Inilah yang harus menjadi tantangan sekaligus jawaban dari pertanyaan QuoVadis Komunitas Makassar Hari Ini? Akan ke mana Komunitas Makassar hari ini dan masa nanti?

Pertama: merancang dan mengadakan kegiatan bersama,

tak perlu mengadakan pesta besar, cukup dengan pesta-pesta kecil tapi sering. Cukup dengan memperbanyak kolaborasi antar komunitas, membuat enam atau lima acara kecil dalam setahun sesuai tema dari kategori komunitas yang berkolaborasi.

Kedua: melakukan refleksi dan evaluasi dari langkah – langkah mereka demi mengurai kekurangan – kekurangan yang ada dan kemudian melakukan perbaikan dalam kegiatan – kegiatan ke depan.

Termasuk dalam hal ini membentuk tim kerja untuk mengaktifkan kembali semua kanal-kanal media sosial yang dimiliki PKM. Jika memungkinkan, menghidupkan kembali website sebagai sumber informasi mengenai komunitas-komunitas di Makassar. Paling tidak memuat profil dan info kegiatan komunitas-komunitas yang ada di Makassar. Kelak, jika ini bisa konsisten, maka kalender even komunitas Makassar yang menjadi salah satu tujuan adanya Pesta Komunitas Makassar bisa terwujud.

Ketiga: menentukan dan ‘merebut’ satu publik area untuk dijadikan sebagai tempat berkumpulnya komunitas-komunitas di Makassar.

Harus ada sebuah tempat bagi komunitas untuk selalu bertemu dan berkumpul. Semakin sering pertemuan lintas komunitas terjadi, maka ide-ide kreatif dan kerja-kerja kolaboratif akan semakin mudah terwujud.

Pada helatan PKM 2015 saat sesi bincang-bincang, saya pernah meminta pada Ibu Rusmayani, Kepala Dinas Pariwisata Kota Makassar, untuk memberikan sebuah tempat bagi komunitas-komunitas Makassar bisa berkumpul. Sayang sekali, saat itu ibu Rusmayani tak bisa memberikan jawaban mengenai tempat itu. Sebagai jawaban, Ibu Rusma menawarkan untuk teman-teman datang ke kantor Dinas Pariwisata jika memiliki ide atau kegiatan.
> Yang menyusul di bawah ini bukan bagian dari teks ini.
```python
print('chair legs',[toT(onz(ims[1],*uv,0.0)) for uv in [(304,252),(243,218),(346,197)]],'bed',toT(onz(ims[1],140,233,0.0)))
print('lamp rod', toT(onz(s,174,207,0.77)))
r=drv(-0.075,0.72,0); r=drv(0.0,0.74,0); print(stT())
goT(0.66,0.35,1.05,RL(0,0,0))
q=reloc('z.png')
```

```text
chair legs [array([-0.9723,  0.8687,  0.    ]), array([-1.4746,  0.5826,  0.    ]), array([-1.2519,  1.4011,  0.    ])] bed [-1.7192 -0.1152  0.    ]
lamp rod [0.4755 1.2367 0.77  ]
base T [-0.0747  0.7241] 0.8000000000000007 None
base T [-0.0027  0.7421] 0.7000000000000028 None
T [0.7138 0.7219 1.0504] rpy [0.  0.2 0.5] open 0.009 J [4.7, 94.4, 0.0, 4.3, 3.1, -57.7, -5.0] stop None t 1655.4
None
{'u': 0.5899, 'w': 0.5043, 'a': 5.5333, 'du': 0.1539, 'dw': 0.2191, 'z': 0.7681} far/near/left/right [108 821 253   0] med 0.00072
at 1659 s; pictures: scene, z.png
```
Ibu Rusmayani sebagai perpanjangan tangan pemerintah kota sudah membuka kesempatan untuk teman-teman komunitas berkomunikasi dengan pemerintah. Sebuah tawaran menarik sebenarnya, meski agak sulit terpenuhi mengingat biasanya anak-anak muda ini tak begitu suka berurusan dengan birokrasi.
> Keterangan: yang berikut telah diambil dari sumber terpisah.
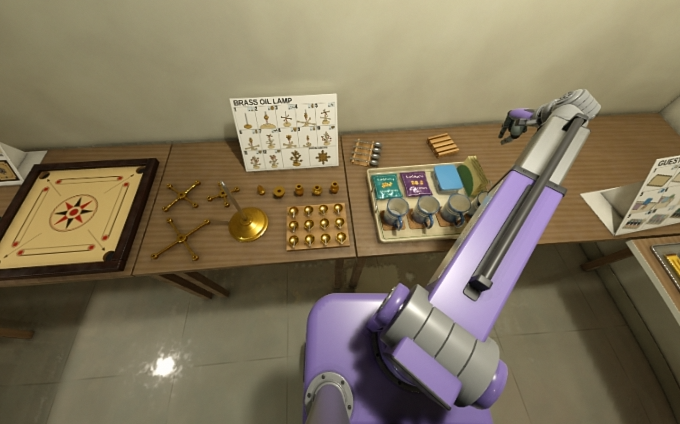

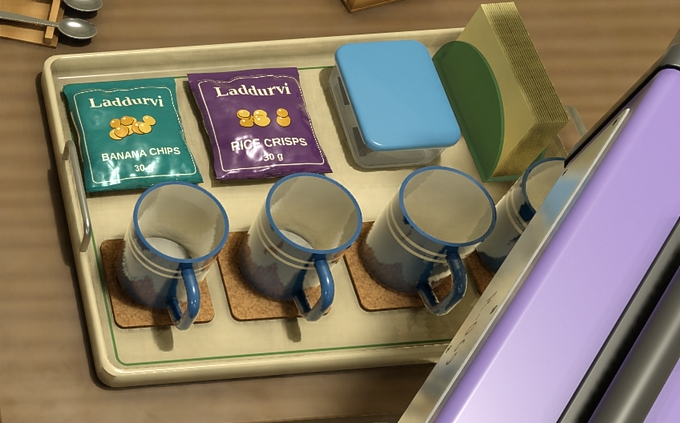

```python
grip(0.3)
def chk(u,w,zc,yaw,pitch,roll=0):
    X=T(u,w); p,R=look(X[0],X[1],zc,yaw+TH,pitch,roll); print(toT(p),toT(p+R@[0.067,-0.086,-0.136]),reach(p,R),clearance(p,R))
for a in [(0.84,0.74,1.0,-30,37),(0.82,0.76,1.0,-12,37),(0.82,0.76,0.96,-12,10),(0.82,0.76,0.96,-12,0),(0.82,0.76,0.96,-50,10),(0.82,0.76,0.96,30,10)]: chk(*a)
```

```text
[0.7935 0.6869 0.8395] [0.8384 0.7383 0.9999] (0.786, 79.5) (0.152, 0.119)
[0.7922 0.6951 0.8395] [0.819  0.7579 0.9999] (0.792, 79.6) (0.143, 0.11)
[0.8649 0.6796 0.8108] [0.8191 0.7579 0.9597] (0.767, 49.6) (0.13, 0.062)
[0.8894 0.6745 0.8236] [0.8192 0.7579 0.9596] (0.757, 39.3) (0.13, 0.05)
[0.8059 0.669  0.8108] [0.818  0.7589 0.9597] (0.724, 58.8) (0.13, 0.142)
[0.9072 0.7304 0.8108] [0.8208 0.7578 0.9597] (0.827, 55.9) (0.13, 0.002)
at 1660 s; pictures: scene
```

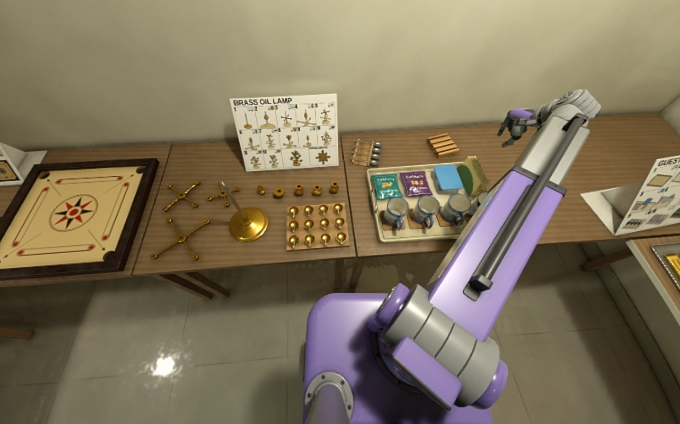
Untuk itu perlu upaya terobosan dari teman-teman komunitas untuk mencari atau merebut sebuah area publik untuk selalu bertemu dan berkumpul. Salah satu area publik yang bisa teman-teman tempati adalah Monumen Mandala yang selama ini jarang terpakai untuk umum kecuali ada kegiatan.
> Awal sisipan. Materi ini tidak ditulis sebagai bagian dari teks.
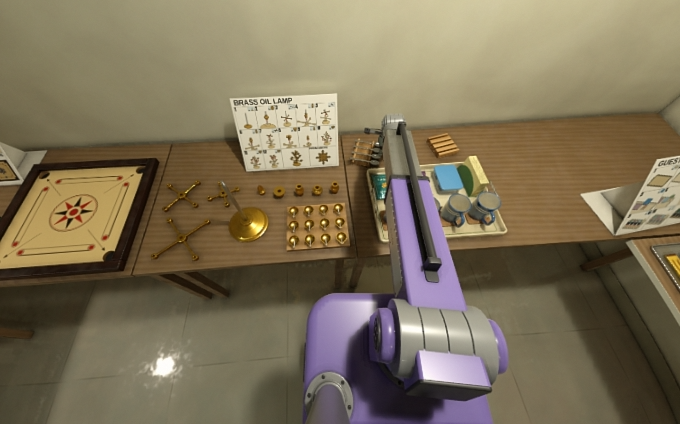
Mengadakan pesta-pesta kecil, refleksi dan membentuk tim kecil, merebut ruang publik, ketiga hal tersebut, rasanya cukup untuk menjawab pertanyaan Quo Vadis Komunitas Makassar? Juga, sebagai pengantar diskusi Komunitas Makassar Hari Ini yang akan diadakan oleh Akademi Berbagi, Jumat 28 Oktober 2016.